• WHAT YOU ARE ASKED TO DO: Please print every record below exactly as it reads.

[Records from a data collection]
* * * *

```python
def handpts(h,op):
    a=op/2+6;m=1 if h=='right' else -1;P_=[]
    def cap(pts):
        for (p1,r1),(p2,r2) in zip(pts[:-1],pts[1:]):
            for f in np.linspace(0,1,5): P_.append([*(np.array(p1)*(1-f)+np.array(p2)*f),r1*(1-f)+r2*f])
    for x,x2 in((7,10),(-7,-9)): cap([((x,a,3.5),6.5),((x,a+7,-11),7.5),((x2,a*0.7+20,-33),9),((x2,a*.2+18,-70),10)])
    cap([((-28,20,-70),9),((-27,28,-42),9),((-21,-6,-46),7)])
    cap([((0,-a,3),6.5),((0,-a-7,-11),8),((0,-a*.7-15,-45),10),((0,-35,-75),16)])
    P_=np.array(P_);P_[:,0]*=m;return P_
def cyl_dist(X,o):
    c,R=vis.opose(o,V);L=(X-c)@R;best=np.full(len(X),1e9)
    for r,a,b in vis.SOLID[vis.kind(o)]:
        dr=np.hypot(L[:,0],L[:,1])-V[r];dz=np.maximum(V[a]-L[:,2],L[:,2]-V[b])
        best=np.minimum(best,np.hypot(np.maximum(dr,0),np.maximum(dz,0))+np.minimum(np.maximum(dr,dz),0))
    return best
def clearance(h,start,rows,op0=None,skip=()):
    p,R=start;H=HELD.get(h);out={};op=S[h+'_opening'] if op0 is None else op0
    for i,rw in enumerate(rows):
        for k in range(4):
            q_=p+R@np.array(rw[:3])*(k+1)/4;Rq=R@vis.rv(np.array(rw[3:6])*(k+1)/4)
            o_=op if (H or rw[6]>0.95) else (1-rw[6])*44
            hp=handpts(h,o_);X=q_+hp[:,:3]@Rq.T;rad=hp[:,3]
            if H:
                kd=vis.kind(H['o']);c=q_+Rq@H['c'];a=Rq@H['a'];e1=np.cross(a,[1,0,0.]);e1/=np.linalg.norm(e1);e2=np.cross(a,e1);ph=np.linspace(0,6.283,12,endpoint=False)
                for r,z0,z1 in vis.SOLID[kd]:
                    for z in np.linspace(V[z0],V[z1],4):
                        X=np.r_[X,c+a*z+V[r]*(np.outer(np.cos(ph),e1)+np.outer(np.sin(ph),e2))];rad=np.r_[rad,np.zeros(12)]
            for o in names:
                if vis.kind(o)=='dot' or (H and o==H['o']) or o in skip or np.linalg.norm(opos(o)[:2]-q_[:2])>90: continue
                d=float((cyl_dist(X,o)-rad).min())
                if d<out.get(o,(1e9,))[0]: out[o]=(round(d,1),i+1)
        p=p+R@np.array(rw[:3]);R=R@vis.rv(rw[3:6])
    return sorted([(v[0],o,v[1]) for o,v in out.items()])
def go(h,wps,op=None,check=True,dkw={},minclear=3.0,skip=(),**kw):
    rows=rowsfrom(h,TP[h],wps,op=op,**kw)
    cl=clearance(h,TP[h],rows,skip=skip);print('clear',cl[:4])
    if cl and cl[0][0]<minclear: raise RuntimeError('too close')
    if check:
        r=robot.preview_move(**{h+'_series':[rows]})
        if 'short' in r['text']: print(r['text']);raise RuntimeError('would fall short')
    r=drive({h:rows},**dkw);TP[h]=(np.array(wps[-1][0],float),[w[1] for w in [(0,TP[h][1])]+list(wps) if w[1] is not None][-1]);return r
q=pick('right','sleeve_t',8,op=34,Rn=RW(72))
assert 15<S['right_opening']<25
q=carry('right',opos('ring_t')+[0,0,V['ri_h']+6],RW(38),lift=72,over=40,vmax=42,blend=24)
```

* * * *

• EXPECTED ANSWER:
```python
def handpts(h,op):
    a=op/2+6;m=1 if h=='right' else -1;P_=[]
    def cap(pts):
        for (p1,r1),(p2,r2) in zip(pts[:-1],pts[1:]):
            for f in np.linspace(0,1,5): P_.append([*(np.array(p1)*(1-f)+np.array(p2)*f),r1*(1-f)+r2*f])
    for x,x2 in((7,10),(-7,-9)): cap([((x,a,3.5),6.5),((x,a+7,-11),7.5),((x2,a*0.7+20,-33),9),((x2,a*.2+18,-70),10)])
    cap([((-28,20,-70),9),((-27,28,-42),9),((-21,-6,-46),7)])
    cap([((0,-a,3),6.5),((0,-a-7,-11),8),((0,-a*.7-15,-45),10),((0,-35,-75),16)])
    P_=np.array(P_);P_[:,0]*=m;return P_
def cyl_dist(X,o):
    c,R=vis.opose(o,V);L=(X-c)@R;best=np.full(len(X),1e9)
    for r,a,b in vis.SOLID[vis.kind(o)]:
        dr=np.hypot(L[:,0],L[:,1])-V[r];dz=np.maximum(V[a]-L[:,2],L[:,2]-V[b])
        best=np.minimum(best,np.hypot(np.maximum(dr,0),np.maximum(dz,0))+np.minimum(np.maximum(dr,dz),0))
    return best
def clearance(h,start,rows,op0=None,skip=()):
    p,R=start;H=HELD.get(h);out={};op=S[h+'_opening'] if op0 is None else op0
    for i,rw in enumerate(rows):
        for k in range(4):
            q_=p+R@np.array(rw[:3])*(k+1)/4;Rq=R@vis.rv(np.array(rw[3:6])*(k+1)/4)
            o_=op if (H or rw[6]>0.95) else (1-rw[6])*44
            hp=handpts(h,o_);X=q_+hp[:,:3]@Rq.T;rad=hp[:,3]
            if H:
                kd=vis.kind(H['o']);c=q_+Rq@H['c'];a=Rq@H['a'];e1=np.cross(a,[1,0,0.]);e1/=np.linalg.norm(e1);e2=np.cross(a,e1);ph=np.linspace(0,6.283,12,endpoint=False)
                for r,z0,z1 in vis.SOLID[kd]:
                    for z in np.linspace(V[z0],V[z1],4):
                        X=np.r_[X,c+a*z+V[r]*(np.outer(np.cos(ph),e1)+np.outer(np.sin(ph),e2))];rad=np.r_[rad,np.zeros(12)]
            for o in names:
                if vis.kind(o)=='dot' or (H and o==H['o']) or o in skip or np.linalg.norm(opos(o)[:2]-q_[:2])>90: continue
                d=float((cyl_dist(X,o)-rad).min())
                if d<out.get(o,(1e9,))[0]: out[o]=(round(d,1),i+1)
        p=p+R@np.array(rw[:3]);R=R@vis.rv(rw[3:6])
    return sorted([(v[0],o,v[1]) for o,v in out.items()])
def go(h,wps,op=None,check=True,dkw={},minclear=3.0,skip=(),**kw):
    rows=rowsfrom(h,TP[h],wps,op=op,**kw)
    cl=clearance(h,TP[h],rows,skip=skip);print('clear',cl[:4])
    if cl and cl[0][0]<minclear: raise RuntimeError('too close')
    if check:
        r=robot.preview_move(**{h+'_series':[rows]})
        if 'short' in r['text']: print(r['text']);raise RuntimeError('would fall short')
    r=drive({h:rows},**dkw);TP[h]=(np.array(wps[-1][0],float),[w[1] for w in [(0,TP[h][1])]+list(wps) if w[1] is not None][-1]);return r
q=pick('right','sleeve_t',8,op=34,Rn=RW(72))
assert 15<S['right_opening']<25
q=carry('right',opos('ring_t')+[0,0,V['ri_h']+6],RW(38),lift=72,over=40,vmax=42,blend=24)
```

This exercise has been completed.